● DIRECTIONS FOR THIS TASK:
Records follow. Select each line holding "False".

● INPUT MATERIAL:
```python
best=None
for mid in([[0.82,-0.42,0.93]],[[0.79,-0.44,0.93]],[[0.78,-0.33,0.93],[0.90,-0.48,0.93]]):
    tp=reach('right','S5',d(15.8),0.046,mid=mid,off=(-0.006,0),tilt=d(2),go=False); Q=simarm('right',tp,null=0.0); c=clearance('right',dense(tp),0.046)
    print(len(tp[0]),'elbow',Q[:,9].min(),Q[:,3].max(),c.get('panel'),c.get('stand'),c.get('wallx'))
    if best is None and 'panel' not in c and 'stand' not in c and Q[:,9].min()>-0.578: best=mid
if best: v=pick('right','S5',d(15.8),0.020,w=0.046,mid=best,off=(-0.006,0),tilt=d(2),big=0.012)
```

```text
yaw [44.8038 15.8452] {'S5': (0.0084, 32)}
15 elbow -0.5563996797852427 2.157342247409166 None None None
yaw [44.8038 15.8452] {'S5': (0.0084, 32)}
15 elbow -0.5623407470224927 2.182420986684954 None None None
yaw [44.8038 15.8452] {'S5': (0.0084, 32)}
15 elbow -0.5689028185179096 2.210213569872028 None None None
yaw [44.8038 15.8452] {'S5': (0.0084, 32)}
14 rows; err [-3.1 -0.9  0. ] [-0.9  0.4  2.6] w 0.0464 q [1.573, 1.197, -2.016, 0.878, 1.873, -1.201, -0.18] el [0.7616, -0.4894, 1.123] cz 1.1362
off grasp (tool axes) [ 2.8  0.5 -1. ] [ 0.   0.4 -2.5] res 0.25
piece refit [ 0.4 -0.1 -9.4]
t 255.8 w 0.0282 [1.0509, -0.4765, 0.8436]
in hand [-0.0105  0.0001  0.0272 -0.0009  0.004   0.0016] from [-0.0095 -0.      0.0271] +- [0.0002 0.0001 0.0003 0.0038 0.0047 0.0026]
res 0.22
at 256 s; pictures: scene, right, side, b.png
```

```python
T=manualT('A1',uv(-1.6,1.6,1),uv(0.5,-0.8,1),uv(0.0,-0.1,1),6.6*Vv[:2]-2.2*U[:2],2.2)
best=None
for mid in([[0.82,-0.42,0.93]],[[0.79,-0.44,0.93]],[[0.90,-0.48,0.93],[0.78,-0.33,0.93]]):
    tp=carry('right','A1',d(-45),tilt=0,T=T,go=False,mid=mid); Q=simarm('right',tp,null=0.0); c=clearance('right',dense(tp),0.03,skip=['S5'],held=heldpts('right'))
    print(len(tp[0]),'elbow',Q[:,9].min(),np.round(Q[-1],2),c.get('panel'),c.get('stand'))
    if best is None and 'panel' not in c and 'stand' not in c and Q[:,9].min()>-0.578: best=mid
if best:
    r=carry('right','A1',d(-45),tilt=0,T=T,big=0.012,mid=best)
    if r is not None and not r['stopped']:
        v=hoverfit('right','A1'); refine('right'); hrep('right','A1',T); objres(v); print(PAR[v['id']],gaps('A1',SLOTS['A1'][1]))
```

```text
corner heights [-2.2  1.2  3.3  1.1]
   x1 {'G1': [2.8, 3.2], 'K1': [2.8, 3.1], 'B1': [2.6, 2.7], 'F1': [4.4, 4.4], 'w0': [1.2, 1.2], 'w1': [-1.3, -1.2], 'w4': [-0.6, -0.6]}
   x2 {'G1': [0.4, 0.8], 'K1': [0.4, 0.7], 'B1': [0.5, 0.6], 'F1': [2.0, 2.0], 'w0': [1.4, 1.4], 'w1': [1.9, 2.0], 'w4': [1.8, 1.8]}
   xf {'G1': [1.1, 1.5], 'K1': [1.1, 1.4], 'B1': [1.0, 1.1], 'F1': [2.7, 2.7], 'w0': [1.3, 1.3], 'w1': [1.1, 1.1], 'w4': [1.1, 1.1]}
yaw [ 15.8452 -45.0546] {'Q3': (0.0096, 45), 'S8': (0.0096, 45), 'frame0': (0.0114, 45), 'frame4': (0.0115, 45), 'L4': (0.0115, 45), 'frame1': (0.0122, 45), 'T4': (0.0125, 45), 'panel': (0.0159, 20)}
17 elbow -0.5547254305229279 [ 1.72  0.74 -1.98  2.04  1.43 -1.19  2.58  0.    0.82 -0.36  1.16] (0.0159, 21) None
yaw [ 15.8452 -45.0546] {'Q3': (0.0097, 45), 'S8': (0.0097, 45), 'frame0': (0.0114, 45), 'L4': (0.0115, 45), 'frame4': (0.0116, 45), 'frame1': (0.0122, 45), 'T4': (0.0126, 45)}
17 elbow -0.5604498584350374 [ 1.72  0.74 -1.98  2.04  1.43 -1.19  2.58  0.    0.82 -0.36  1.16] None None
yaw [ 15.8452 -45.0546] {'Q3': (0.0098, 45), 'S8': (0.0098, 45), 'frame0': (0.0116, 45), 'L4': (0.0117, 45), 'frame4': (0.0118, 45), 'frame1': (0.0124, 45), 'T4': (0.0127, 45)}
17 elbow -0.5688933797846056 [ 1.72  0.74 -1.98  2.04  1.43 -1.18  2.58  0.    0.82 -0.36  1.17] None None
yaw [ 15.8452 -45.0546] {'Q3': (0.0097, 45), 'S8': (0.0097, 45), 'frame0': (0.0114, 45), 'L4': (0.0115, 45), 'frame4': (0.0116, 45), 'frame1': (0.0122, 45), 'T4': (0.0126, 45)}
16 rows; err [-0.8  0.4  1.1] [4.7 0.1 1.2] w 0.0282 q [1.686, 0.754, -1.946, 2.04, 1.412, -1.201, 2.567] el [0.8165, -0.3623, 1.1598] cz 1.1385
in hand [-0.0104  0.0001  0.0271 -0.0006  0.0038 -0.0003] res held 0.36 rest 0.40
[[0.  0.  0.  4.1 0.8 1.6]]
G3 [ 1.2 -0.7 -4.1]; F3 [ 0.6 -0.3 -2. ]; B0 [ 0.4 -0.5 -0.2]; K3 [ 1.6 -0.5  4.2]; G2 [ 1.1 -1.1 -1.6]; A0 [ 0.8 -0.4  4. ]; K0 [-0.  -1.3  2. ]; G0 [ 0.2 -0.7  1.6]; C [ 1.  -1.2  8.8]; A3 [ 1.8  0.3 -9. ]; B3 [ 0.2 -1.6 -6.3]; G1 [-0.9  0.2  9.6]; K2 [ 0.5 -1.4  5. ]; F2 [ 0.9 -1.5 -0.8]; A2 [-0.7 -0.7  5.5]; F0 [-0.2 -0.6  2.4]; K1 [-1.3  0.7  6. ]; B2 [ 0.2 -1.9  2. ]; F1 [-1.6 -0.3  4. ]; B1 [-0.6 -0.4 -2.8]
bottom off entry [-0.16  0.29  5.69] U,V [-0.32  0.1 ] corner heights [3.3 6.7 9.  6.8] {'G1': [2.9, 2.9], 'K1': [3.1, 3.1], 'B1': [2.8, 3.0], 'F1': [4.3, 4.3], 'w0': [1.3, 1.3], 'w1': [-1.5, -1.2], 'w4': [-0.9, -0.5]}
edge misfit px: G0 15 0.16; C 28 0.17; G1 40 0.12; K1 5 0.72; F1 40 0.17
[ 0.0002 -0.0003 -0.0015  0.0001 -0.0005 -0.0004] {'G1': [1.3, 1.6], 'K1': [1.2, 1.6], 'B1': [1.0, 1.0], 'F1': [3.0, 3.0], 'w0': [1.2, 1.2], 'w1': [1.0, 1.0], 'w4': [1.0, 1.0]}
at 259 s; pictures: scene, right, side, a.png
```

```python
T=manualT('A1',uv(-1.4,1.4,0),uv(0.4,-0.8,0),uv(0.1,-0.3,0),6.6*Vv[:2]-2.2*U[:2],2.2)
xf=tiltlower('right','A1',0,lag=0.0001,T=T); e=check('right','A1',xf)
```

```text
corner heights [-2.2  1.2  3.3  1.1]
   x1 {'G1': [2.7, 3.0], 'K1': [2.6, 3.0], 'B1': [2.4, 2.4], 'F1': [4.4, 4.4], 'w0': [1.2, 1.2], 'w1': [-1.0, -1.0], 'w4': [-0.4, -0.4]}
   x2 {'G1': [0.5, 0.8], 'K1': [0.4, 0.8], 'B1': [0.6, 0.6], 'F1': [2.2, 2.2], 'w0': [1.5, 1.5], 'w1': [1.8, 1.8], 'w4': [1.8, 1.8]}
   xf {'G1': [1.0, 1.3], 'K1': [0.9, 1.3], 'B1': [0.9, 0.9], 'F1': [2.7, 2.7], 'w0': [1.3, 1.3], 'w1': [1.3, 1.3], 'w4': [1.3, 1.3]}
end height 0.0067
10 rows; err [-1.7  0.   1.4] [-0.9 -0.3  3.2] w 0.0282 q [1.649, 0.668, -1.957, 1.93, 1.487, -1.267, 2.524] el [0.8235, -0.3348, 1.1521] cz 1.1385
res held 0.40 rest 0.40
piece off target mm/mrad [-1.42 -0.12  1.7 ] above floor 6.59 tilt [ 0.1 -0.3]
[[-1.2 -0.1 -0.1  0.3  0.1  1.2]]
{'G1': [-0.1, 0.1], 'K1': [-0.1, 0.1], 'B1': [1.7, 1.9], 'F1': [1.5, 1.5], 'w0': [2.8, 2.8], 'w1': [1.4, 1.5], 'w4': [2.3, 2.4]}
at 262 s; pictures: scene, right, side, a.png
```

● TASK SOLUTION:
    tp=reach('right','S5',d(15.8),0.046,mid=mid,off=(-0.006,0),tilt=d(2),go=False); Q=simarm('right',tp,null=0.0); c=clearance('right',dense(tp),0.046)
    tp=carry('right','A1',d(-45),tilt=0,T=T,go=False,mid=mid); Q=simarm('right',tp,null=0.0); c=clearance('right',dense(tp),0.03,skip=['S5'],held=heldpts('right'))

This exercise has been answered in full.